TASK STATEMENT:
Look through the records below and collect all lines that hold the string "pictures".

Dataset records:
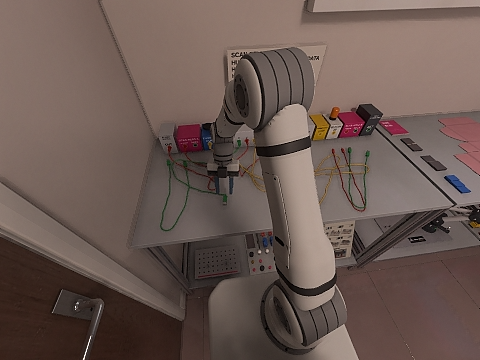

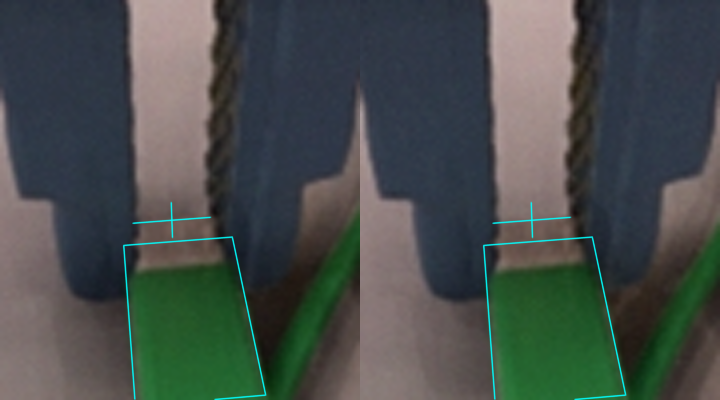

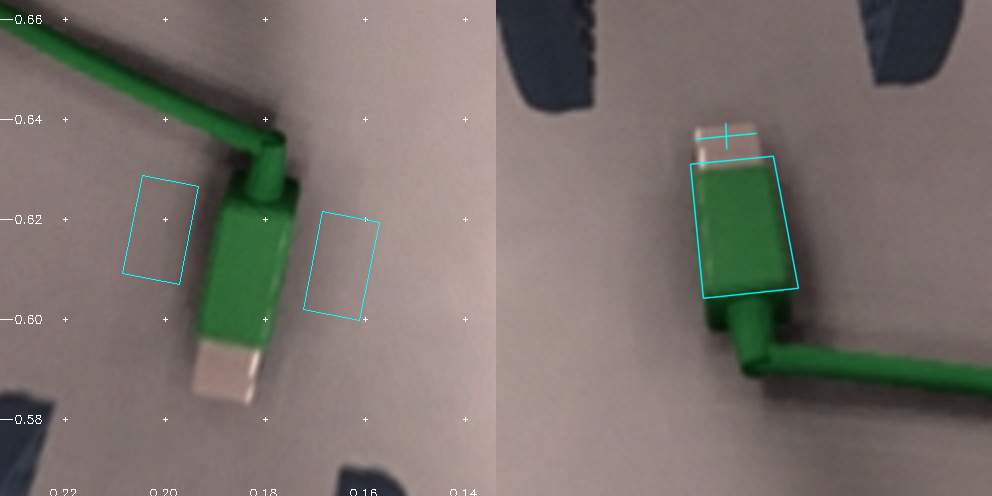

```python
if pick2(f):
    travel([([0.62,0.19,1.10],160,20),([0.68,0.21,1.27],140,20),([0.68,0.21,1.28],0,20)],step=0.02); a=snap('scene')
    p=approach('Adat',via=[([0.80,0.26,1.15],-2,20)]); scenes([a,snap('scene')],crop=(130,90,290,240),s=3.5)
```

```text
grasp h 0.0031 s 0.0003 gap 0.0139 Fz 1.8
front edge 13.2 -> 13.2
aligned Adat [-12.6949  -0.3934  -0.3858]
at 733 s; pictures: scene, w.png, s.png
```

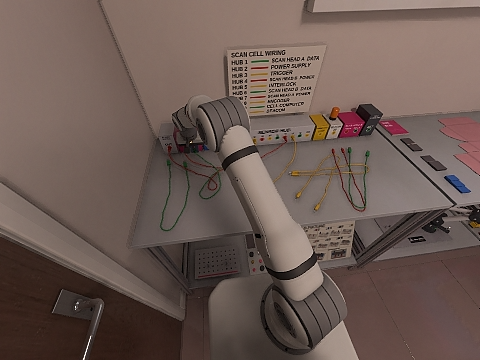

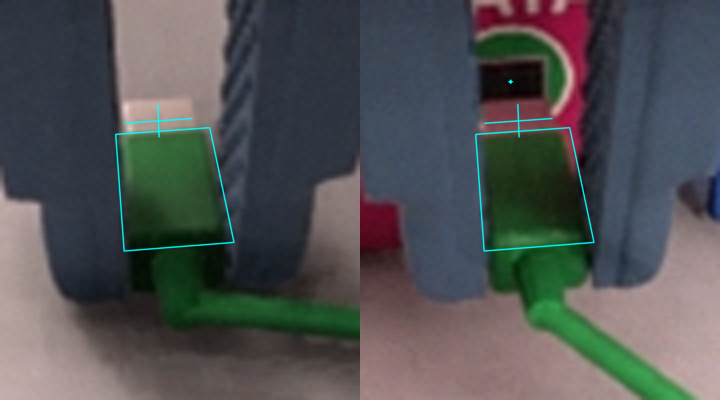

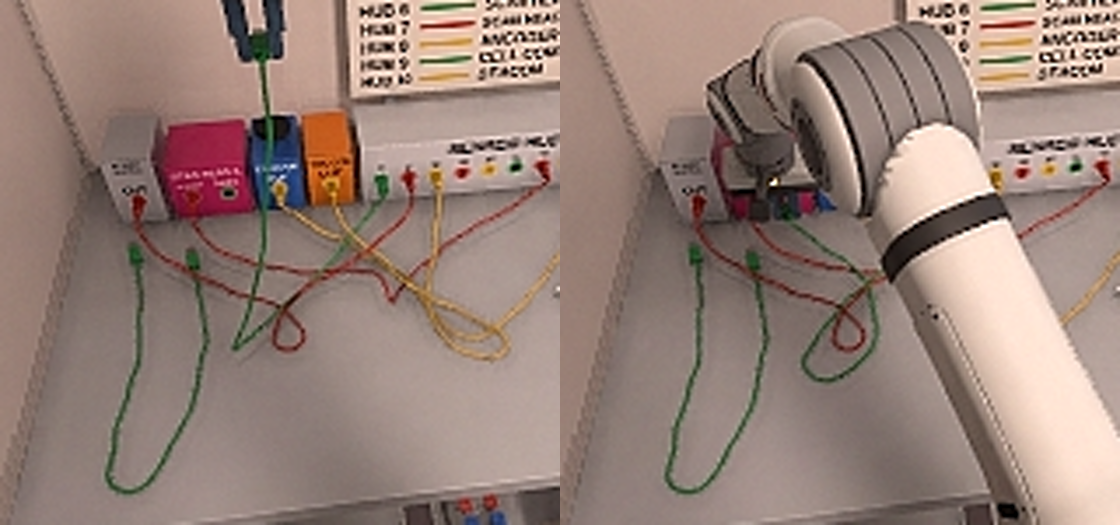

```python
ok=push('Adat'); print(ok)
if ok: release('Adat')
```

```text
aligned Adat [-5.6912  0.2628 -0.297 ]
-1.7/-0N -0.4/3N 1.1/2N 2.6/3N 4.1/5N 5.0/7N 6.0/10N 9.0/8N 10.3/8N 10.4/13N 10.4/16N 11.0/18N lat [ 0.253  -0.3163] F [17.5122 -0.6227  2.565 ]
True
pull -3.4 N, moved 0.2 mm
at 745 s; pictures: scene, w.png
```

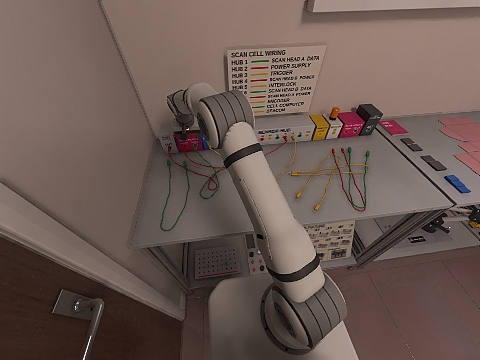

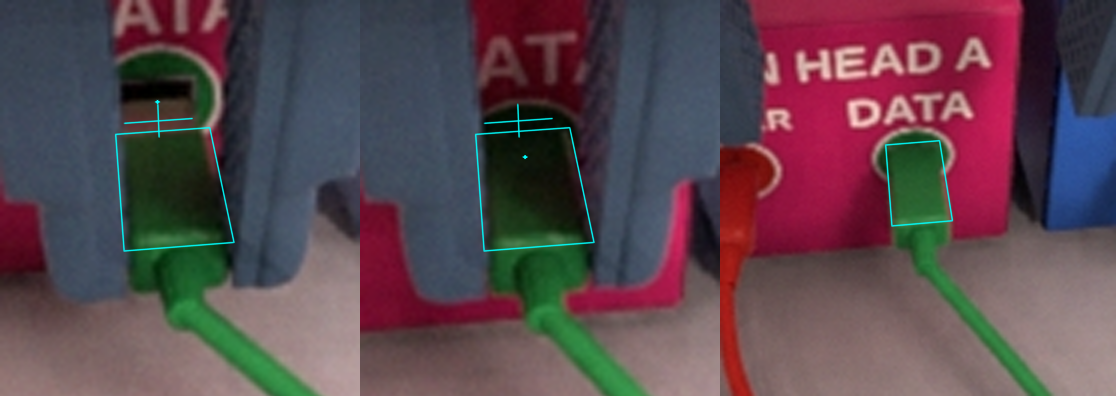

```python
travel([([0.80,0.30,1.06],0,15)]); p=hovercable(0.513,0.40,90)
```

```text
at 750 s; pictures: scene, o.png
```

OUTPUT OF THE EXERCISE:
at 733 s; pictures: scene, w.png, s.png
at 745 s; pictures: scene, w.png
at 750 s; pictures: scene, o.png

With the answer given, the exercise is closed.